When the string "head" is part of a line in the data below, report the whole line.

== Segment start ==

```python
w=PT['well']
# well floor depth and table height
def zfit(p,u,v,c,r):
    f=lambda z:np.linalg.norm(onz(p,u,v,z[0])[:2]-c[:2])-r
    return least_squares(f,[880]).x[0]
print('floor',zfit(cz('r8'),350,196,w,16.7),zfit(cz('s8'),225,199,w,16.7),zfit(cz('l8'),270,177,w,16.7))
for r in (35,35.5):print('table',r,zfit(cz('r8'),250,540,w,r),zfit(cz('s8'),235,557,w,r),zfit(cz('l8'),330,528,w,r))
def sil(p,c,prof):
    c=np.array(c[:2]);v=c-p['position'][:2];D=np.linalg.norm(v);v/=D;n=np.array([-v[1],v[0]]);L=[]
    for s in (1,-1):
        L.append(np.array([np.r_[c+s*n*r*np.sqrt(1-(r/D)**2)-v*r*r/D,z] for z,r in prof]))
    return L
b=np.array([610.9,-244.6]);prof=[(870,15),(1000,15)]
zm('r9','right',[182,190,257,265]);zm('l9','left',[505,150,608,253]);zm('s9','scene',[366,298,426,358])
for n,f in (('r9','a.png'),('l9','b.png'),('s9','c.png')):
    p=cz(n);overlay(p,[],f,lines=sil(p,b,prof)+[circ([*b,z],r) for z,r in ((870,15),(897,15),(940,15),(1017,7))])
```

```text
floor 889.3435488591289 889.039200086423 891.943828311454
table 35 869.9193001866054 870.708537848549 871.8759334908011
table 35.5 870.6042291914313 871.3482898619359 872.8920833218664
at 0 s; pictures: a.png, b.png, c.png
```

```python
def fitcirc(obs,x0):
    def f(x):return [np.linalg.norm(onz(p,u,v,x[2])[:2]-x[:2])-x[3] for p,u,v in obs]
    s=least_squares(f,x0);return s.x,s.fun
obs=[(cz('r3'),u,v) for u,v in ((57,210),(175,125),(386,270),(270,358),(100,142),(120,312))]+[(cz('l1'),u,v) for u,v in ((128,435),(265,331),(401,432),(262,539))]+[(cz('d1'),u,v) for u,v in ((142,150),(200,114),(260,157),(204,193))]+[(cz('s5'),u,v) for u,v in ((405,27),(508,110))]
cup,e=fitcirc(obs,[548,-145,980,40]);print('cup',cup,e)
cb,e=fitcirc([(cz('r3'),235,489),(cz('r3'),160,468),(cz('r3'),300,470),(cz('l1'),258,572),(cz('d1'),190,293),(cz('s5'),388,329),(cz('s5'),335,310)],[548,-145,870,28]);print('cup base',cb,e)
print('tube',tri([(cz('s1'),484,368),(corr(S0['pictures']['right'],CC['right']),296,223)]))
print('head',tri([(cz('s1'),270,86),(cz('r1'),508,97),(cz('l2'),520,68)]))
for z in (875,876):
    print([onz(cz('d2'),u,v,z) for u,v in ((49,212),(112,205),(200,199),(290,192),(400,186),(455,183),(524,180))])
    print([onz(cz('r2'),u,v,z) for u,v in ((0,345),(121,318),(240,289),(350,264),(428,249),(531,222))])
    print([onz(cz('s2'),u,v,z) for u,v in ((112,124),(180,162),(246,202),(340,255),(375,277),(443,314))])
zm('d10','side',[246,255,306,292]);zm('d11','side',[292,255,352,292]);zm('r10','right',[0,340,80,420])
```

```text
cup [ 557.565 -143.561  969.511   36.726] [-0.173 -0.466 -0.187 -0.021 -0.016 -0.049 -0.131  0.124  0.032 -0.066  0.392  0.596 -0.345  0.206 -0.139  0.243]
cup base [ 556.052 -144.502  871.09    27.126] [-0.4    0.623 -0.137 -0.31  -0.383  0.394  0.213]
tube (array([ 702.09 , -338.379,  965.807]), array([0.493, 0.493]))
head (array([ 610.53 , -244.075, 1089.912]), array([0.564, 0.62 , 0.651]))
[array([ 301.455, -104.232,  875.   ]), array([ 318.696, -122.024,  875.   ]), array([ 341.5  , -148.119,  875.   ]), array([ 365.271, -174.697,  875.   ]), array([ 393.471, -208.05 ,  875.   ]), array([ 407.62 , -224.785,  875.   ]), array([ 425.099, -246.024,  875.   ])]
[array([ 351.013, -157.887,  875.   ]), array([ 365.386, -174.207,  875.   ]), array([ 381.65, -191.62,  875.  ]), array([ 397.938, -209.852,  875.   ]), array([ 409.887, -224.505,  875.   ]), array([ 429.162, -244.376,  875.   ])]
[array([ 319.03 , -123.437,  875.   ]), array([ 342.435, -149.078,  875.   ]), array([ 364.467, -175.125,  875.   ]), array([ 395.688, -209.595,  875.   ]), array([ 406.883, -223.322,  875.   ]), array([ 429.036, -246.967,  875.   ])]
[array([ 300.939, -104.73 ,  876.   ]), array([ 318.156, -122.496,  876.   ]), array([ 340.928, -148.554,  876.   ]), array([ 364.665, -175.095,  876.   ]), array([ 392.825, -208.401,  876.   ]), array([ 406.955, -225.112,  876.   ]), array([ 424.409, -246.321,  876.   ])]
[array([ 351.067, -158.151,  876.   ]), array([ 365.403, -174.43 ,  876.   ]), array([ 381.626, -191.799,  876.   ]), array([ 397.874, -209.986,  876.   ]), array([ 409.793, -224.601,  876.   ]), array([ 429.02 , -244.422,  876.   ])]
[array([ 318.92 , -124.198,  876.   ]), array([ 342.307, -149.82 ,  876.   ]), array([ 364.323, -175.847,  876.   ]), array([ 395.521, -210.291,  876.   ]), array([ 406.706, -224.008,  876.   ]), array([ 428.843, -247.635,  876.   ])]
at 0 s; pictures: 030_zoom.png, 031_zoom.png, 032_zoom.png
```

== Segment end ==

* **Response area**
print('head',tri([(cz('s1'),270,86),(cz('r1'),508,97),(cz('l2'),520,68)]))
head (array([ 610.53 , -244.075, 1089.912]), array([0.564, 0.62 , 0.651]))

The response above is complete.